Many of the allegations are contained in plaintiff's attached affidavit. For purposes of this motion, we consider them as part of the complaint without requiring plaintiff to file an amended complaint.
Because we find that jurisdiction was properly exercised under D.C. Code § 13-423(a)(1), it is unnecessary for us to determine whether the alternate long-arm provision (tortious injury) relied upon by plaintiff confers personal jurisdiction.

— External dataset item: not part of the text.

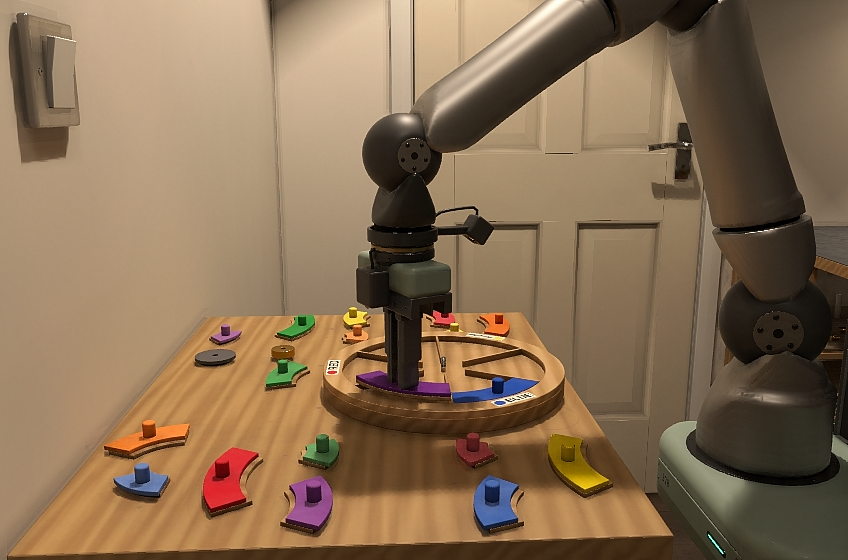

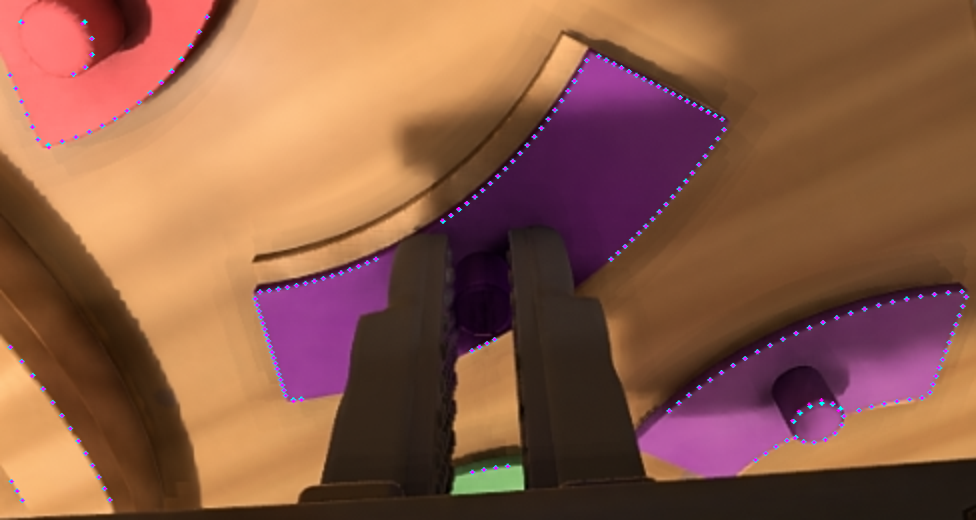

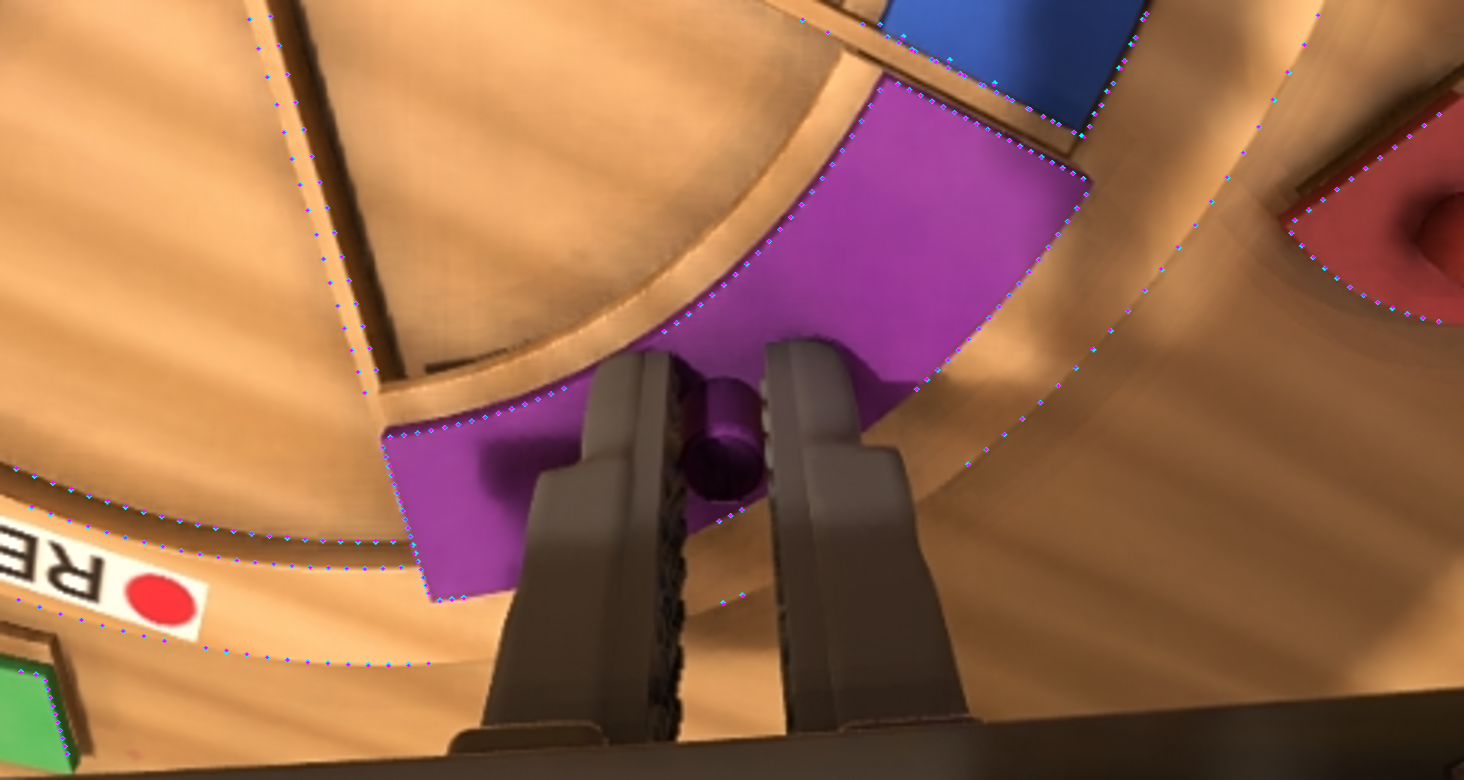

2. THE STATUTE OF LIMITATIONS
Wallace also contends that plaintiff's claims are barred under the District of Columbia three year statute of limitations governing all of the claims in this action. See D.C. Code § 12-301. He specifically claims that all five counts of the complaint are barred by the statute of limitations because these claims would have "accrued" no later than December 1984, the date that Dr. Abramson terminated a separate agreement he had with Wallace to purchase health care facilities, and which is the subject of a separate lawsuit. Abramson contends that because the complaint alleges Wallace did not provide Abramson with a specific date by which the programs would be available, and because he never terminated his agreement with Wallace to develop the programs nor became privy to any information that Wallace had breached the agreement to develop the program prior to December 1985, the statute of limitations has not expired. We agree. At this time there is nothing in the record that proves that the breach of this oral agreement occurred more than three years prior to the date this suit was filed, May 17, 1985, or that Abramson knew that the breach had occurred, but failed to take the appropriate action within that same time period. We are left with only conjecture, decline to draw the inference suggested by defendant, and, therefore, deny defendant's motion to dismiss.

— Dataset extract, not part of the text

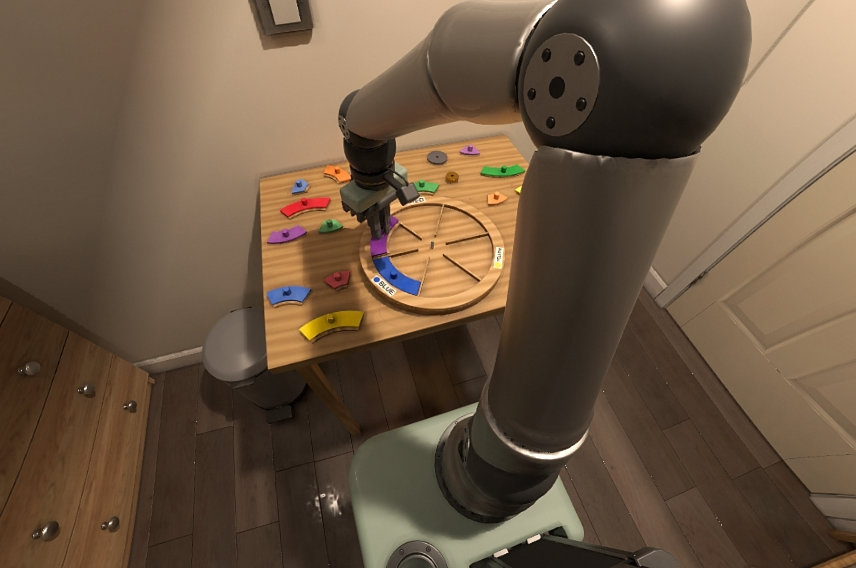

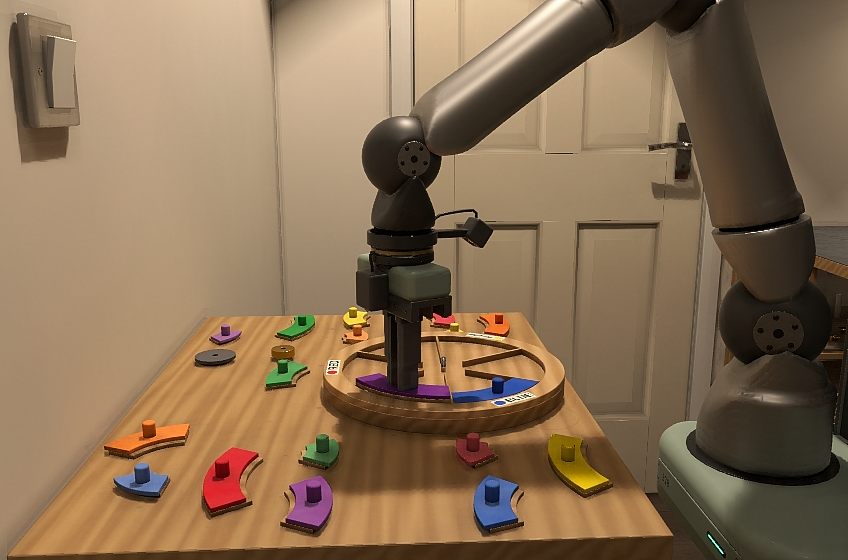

Moreover, as defendant has asserted previously and we have agreed, the contract to purchase health care facilities was an entirely separate matter. See Mem.Opinion, 85-4039, December 2, 1988 (denying Abramson's Motion to Consolidate). Defendant cannot have it both ways. He cannot assert on the one hand that there is not a single legal or factual connection between the two agreements, see Defendant's Opposition to Motion to Consolidate at 5-6, yet on the other hand maintain that Abramson was put on notice of the alleged breach, thereby triggering the statute of limitations, when Abramson terminated the contract to purchase the health care facilities.
Accordingly, for the reasons stated above, it is this 27th day of January, 1989
ORDERED that defendant's motion is denied.